Though it represented a mostly temporary victory, the walkout has given them an opening to attempt to anchor the federal fight over voting rights in a state with a long history of intentional discrimination against voters of color at the hands of state lawmakers.
While making the rounds Tuesday on Capitol Hill, the message they brought to Congress was twofold. Their first argument was that Texas is a clear exhibit for the need for the two main federal voting bills.The second was that the extraordinary legislative measure they took to block the legislation — just the fourth quorum break in modern Texas history — was no easy feat, but if they could go to those lengths, so could Congress.
“[We want] to emphasize that what we did was not easy. It’s really hard to get 51 politicians, elected officials running in the same direction,” Hinojosa said. “We figured out how to do this as a minority party — how to protect voting rights. Certainly, Washington [and] the Senate Democrats can figure this out, too.”

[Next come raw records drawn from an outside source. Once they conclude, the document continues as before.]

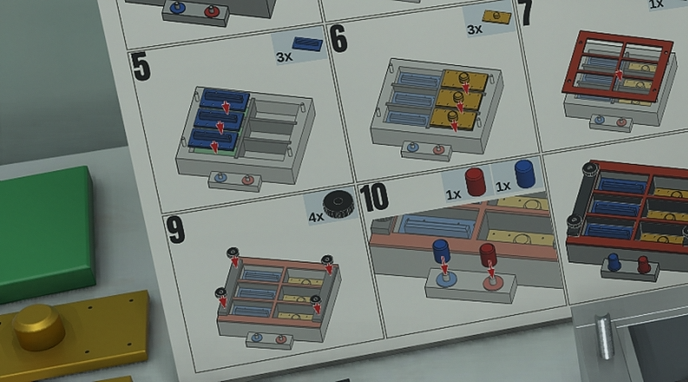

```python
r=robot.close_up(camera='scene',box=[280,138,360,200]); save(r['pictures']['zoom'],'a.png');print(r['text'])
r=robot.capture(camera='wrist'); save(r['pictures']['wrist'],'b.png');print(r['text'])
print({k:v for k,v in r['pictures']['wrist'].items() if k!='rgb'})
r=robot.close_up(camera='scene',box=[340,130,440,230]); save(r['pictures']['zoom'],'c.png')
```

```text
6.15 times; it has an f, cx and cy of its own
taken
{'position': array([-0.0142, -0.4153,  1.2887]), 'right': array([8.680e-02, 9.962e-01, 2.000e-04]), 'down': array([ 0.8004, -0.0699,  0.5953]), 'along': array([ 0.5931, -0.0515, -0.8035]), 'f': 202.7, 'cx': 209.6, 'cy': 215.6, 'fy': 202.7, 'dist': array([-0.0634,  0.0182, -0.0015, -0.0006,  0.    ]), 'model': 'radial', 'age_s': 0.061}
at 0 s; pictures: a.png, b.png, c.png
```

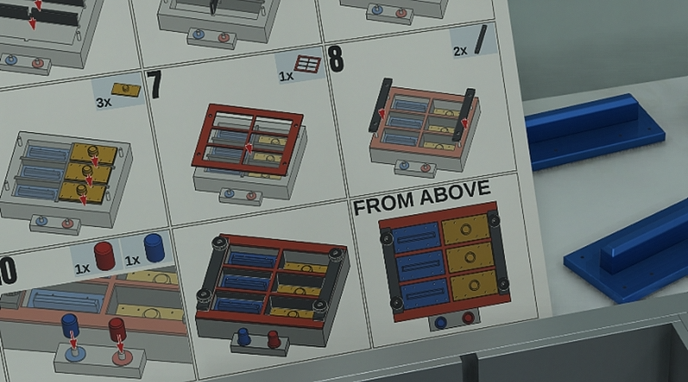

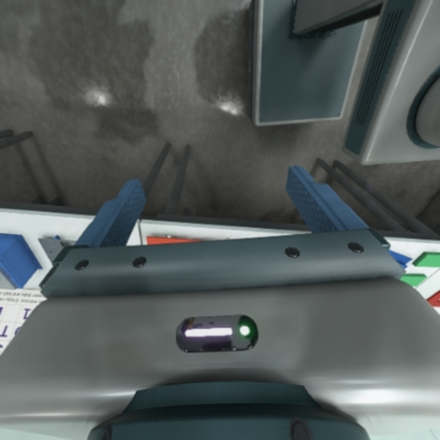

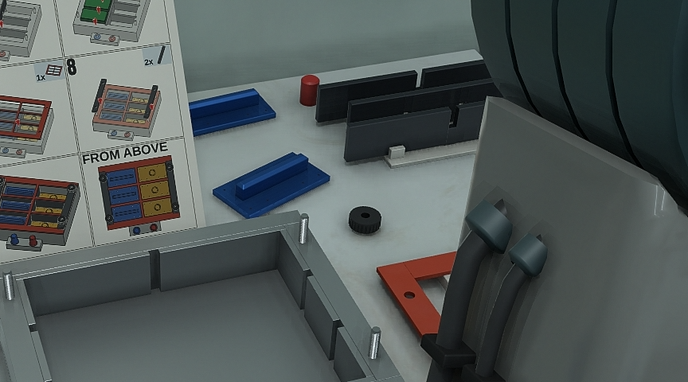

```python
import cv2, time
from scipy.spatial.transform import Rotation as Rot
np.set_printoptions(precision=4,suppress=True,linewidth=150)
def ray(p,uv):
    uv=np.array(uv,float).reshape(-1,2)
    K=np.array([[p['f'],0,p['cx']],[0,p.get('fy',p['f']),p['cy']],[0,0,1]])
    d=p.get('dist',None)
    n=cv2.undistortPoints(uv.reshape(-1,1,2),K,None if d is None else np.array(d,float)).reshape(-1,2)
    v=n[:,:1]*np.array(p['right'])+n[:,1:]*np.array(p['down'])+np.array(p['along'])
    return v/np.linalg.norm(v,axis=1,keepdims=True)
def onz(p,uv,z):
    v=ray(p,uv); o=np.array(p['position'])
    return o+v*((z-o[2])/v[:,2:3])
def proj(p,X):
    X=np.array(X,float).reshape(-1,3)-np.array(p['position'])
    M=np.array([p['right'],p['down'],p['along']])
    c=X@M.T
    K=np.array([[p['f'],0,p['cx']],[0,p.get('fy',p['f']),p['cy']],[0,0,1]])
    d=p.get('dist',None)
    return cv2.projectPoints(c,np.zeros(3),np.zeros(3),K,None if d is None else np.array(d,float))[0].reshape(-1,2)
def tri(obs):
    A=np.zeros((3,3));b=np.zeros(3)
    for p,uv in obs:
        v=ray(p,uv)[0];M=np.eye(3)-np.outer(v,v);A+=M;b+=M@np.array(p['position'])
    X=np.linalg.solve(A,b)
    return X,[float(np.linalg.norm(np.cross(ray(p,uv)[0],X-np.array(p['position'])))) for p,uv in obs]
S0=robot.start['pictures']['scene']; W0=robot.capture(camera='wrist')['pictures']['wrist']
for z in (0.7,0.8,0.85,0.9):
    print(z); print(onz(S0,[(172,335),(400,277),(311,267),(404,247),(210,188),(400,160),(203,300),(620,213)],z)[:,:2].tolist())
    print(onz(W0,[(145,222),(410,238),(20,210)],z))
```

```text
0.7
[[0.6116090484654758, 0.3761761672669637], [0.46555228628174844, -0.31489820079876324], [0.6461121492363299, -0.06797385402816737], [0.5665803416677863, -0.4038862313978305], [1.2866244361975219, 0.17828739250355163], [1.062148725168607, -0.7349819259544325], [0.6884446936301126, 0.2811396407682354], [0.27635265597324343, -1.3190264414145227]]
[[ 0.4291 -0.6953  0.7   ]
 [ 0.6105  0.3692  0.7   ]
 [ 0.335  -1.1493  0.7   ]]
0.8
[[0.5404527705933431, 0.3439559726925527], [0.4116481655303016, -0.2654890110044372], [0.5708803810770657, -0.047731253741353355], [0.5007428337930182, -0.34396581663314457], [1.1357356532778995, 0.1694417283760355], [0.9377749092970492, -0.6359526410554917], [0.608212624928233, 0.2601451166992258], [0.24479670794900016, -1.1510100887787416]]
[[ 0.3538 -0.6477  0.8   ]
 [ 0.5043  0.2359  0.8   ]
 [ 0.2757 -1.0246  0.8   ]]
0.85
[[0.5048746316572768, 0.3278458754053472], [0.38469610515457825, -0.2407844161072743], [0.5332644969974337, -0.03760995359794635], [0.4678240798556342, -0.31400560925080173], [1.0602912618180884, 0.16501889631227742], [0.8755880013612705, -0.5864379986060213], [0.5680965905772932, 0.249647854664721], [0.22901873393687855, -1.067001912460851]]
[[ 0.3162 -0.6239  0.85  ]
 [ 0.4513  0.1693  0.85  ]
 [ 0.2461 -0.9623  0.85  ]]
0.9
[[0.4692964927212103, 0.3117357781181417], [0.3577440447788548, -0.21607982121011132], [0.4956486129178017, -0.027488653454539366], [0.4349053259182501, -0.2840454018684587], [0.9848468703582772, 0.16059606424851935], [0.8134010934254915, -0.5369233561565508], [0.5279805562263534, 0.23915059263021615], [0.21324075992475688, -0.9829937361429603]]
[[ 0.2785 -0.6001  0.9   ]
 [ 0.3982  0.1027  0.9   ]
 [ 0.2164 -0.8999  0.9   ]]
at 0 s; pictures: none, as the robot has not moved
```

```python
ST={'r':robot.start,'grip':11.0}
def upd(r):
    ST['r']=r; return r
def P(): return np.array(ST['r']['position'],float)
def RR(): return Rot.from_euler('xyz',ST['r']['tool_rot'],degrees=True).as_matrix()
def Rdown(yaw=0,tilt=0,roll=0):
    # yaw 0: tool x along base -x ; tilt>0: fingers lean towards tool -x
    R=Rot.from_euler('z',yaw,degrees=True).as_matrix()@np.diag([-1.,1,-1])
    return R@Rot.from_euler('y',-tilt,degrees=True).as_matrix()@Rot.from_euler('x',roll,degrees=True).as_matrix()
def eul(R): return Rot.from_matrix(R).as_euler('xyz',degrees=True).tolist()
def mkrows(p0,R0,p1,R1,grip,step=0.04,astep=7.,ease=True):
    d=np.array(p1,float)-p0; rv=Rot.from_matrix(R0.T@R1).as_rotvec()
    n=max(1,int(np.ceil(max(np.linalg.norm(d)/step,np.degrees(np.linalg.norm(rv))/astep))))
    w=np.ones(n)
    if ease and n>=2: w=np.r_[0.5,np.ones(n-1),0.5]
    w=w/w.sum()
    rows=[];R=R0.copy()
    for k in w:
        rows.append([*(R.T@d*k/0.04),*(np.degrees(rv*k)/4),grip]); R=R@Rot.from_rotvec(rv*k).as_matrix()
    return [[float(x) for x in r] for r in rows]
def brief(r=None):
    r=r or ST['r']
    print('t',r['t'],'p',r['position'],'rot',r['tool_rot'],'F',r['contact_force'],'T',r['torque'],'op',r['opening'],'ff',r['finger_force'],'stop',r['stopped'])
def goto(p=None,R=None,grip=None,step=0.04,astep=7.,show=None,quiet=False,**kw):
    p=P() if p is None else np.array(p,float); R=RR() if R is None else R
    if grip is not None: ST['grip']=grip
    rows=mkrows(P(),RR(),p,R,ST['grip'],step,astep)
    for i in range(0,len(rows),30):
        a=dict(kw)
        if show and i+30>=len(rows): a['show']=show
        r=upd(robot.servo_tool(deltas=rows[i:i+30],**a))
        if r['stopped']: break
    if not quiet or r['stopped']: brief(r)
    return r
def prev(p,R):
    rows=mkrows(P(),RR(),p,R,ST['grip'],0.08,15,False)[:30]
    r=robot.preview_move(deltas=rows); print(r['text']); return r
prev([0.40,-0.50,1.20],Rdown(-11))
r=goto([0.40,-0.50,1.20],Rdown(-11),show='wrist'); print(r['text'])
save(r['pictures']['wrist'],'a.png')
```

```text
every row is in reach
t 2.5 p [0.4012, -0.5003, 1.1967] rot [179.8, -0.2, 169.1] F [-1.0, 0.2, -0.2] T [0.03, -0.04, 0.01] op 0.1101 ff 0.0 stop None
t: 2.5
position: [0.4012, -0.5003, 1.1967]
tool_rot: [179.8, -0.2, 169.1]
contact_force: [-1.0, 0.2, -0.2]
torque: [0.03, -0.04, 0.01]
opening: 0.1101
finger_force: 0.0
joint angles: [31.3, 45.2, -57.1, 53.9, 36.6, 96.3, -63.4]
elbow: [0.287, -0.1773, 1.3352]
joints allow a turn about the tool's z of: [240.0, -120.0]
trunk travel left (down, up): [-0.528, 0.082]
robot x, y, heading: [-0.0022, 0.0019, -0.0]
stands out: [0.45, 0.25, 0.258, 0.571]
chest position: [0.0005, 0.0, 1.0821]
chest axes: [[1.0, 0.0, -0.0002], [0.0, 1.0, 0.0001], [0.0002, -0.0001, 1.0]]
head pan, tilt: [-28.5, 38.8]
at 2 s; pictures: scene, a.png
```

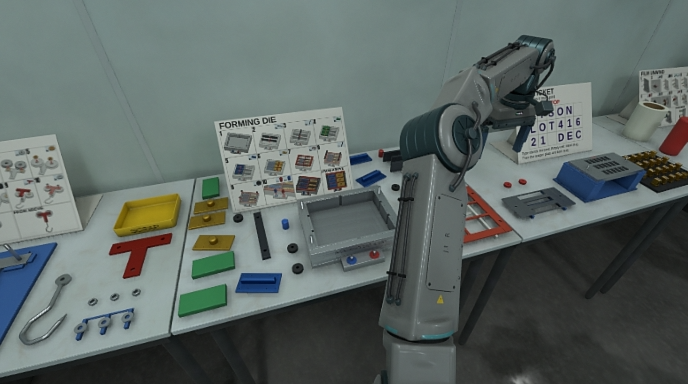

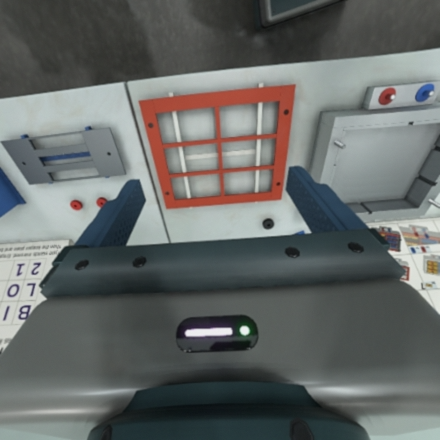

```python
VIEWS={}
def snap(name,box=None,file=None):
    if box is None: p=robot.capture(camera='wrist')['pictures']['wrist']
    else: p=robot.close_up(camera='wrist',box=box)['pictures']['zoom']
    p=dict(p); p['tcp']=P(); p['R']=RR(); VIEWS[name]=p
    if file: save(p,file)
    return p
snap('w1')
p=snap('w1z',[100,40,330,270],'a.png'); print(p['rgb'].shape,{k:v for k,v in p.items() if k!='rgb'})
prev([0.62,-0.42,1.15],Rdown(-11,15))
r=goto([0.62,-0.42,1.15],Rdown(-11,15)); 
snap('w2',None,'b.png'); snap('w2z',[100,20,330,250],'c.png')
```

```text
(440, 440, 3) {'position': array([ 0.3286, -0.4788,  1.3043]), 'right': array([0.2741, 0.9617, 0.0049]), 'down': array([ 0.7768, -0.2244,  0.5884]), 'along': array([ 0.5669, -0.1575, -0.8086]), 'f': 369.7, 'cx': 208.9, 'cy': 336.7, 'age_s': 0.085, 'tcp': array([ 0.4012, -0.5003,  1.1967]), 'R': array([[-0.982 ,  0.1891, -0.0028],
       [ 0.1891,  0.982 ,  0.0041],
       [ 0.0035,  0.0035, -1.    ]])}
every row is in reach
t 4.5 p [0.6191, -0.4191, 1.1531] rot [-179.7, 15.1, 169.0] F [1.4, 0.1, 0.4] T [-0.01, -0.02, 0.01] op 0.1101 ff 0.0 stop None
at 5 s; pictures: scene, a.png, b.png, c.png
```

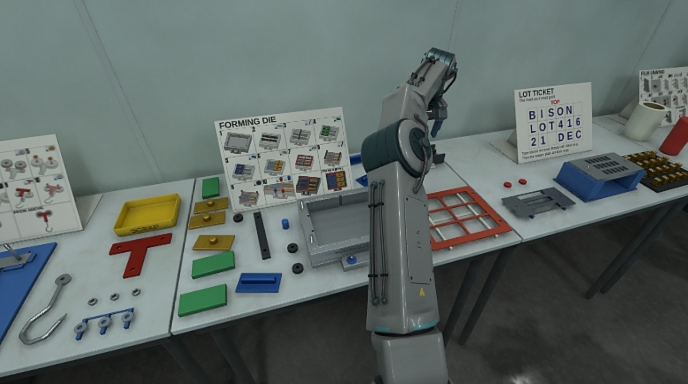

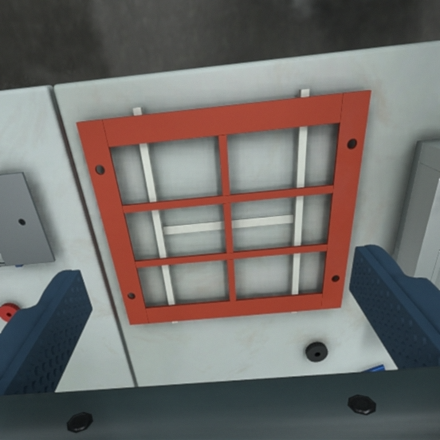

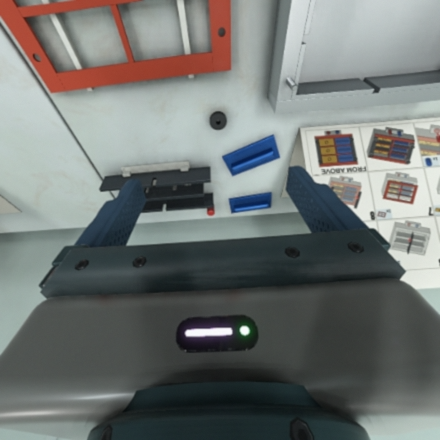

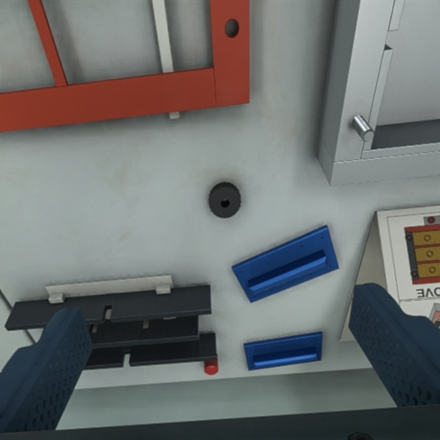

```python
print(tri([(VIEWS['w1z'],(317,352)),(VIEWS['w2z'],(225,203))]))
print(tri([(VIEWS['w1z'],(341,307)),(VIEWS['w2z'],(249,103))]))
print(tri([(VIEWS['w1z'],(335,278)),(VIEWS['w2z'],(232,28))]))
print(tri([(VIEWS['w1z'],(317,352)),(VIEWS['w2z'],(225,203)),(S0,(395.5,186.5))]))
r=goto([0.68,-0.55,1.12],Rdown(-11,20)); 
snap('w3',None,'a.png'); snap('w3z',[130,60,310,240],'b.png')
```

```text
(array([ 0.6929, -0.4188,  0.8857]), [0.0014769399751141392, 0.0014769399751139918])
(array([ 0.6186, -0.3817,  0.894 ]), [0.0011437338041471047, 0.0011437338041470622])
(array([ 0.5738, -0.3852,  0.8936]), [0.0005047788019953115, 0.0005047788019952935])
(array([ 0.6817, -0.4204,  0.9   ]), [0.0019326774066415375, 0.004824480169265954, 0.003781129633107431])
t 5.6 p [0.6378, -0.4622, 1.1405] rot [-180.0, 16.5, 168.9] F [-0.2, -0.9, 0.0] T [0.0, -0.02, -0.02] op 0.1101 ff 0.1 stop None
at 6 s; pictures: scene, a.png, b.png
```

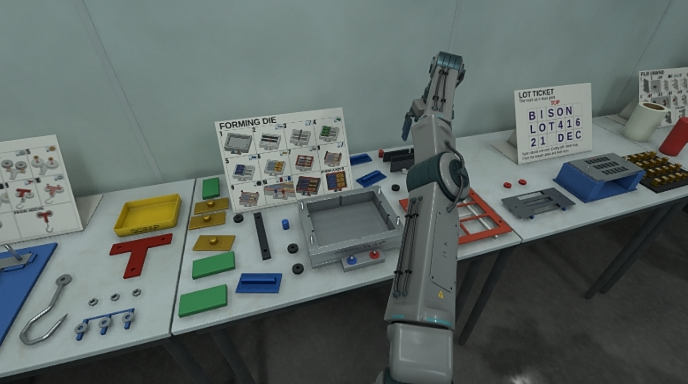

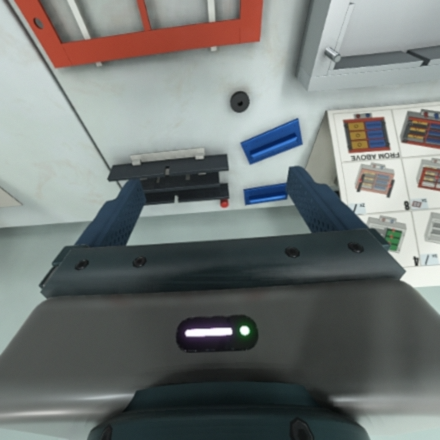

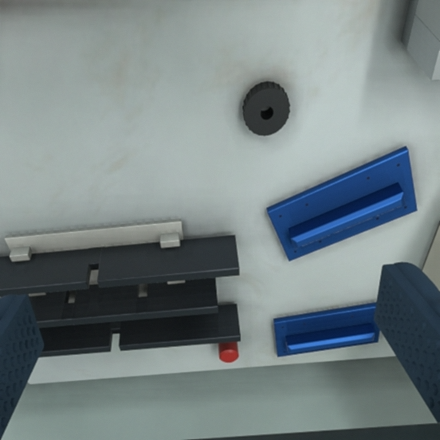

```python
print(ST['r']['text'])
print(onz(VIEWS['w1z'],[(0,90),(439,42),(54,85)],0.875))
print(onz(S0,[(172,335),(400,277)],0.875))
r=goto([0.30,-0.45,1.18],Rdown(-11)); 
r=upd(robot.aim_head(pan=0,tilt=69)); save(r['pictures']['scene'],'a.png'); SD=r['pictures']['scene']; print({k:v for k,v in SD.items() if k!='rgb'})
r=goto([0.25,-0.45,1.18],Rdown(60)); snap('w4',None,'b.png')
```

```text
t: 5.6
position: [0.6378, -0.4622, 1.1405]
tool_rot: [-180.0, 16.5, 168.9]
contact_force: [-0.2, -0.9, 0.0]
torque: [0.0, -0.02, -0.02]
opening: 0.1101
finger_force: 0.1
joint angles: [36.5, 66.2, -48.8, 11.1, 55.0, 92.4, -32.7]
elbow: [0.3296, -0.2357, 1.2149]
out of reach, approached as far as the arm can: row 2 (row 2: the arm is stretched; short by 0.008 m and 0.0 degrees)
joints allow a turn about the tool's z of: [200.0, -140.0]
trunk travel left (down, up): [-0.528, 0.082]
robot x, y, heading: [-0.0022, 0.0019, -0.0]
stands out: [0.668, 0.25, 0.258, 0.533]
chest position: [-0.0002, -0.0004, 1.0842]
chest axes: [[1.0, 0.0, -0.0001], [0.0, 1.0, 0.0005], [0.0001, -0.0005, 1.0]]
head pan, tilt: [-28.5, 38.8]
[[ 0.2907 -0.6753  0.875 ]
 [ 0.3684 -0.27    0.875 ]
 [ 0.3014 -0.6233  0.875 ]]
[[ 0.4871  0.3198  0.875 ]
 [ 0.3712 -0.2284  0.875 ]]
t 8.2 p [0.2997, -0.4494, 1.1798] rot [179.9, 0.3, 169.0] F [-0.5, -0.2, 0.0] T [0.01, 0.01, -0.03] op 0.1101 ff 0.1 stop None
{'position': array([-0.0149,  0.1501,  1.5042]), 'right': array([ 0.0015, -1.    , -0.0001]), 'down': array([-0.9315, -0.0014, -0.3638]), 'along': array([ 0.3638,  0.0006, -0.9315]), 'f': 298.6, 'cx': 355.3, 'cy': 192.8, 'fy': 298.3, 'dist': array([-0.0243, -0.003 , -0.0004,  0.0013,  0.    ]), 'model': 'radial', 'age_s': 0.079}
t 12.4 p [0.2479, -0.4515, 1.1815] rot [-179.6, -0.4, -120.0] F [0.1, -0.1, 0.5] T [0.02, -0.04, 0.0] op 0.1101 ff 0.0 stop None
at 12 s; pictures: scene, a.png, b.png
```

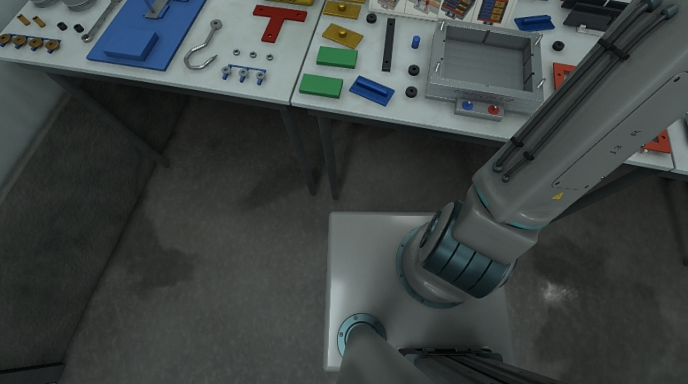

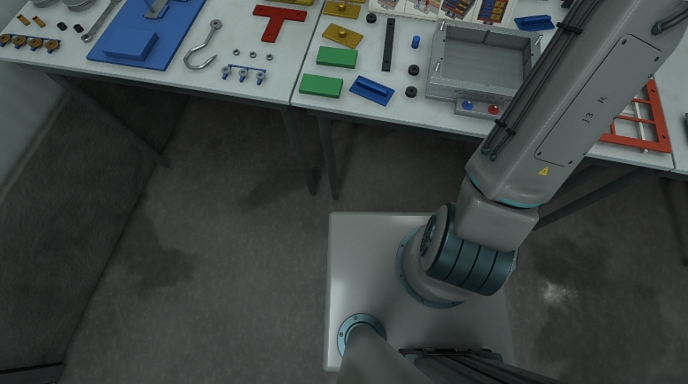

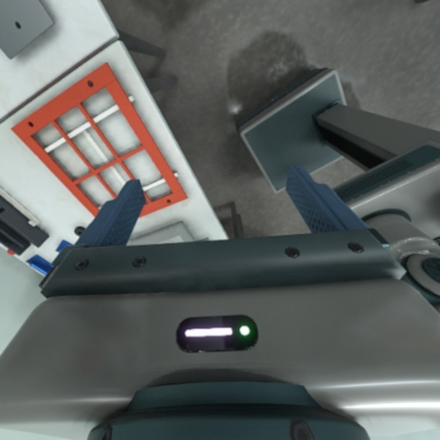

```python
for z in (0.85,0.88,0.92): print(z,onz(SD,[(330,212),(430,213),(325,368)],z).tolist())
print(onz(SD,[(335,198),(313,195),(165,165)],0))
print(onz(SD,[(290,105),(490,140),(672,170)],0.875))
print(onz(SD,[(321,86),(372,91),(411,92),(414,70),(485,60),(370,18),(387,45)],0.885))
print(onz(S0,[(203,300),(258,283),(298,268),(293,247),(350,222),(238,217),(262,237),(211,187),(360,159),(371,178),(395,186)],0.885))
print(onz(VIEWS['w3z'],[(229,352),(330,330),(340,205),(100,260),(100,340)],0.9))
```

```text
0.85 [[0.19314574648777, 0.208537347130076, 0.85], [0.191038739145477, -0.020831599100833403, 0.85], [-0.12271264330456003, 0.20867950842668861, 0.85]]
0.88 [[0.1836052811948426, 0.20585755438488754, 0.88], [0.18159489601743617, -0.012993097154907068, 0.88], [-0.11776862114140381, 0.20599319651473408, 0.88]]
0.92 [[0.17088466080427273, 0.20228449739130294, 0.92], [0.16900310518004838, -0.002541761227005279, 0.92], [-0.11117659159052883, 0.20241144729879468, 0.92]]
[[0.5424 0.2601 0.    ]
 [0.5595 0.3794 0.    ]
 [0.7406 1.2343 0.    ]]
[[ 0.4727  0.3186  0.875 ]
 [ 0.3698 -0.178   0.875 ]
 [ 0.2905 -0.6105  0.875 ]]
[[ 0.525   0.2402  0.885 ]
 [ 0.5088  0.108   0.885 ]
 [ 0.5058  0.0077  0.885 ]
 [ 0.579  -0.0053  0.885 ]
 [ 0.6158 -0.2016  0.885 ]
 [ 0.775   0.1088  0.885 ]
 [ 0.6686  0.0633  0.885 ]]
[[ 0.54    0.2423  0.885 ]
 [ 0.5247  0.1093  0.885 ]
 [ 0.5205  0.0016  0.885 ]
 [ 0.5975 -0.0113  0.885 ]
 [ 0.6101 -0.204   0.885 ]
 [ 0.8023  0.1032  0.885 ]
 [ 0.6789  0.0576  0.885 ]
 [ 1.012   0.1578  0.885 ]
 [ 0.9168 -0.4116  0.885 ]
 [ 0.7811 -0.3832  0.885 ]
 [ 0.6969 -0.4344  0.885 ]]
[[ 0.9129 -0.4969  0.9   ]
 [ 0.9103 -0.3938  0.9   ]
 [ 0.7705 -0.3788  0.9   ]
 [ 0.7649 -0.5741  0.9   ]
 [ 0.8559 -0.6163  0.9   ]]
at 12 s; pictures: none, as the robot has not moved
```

SB 7 would have brought sweeping changes to Texas elections. It restricted voting hours, narrowed the latitude local officials have to run elections, tightened the rules for voting by mail and bolstered access for partisan poll watchers, among several more changes to elections. Though Democrats prevented a vote on the legislation before a fatal deadline, Republicans are determined to pass it in a soon-to-be-called special legislative session.
The fight over Republicans’ latest bid to restrict voting in Texas has played out as the GOP’s political dominance of the state has waned a bit in recent years. As Texas’ electorate grows increasingly diverse, members of both parties have wondered if it will eventually go the way of two other diverse, formerly reliably red states, Georgia and Arizona, which voted for Democrats in the presidential and Senate races last year.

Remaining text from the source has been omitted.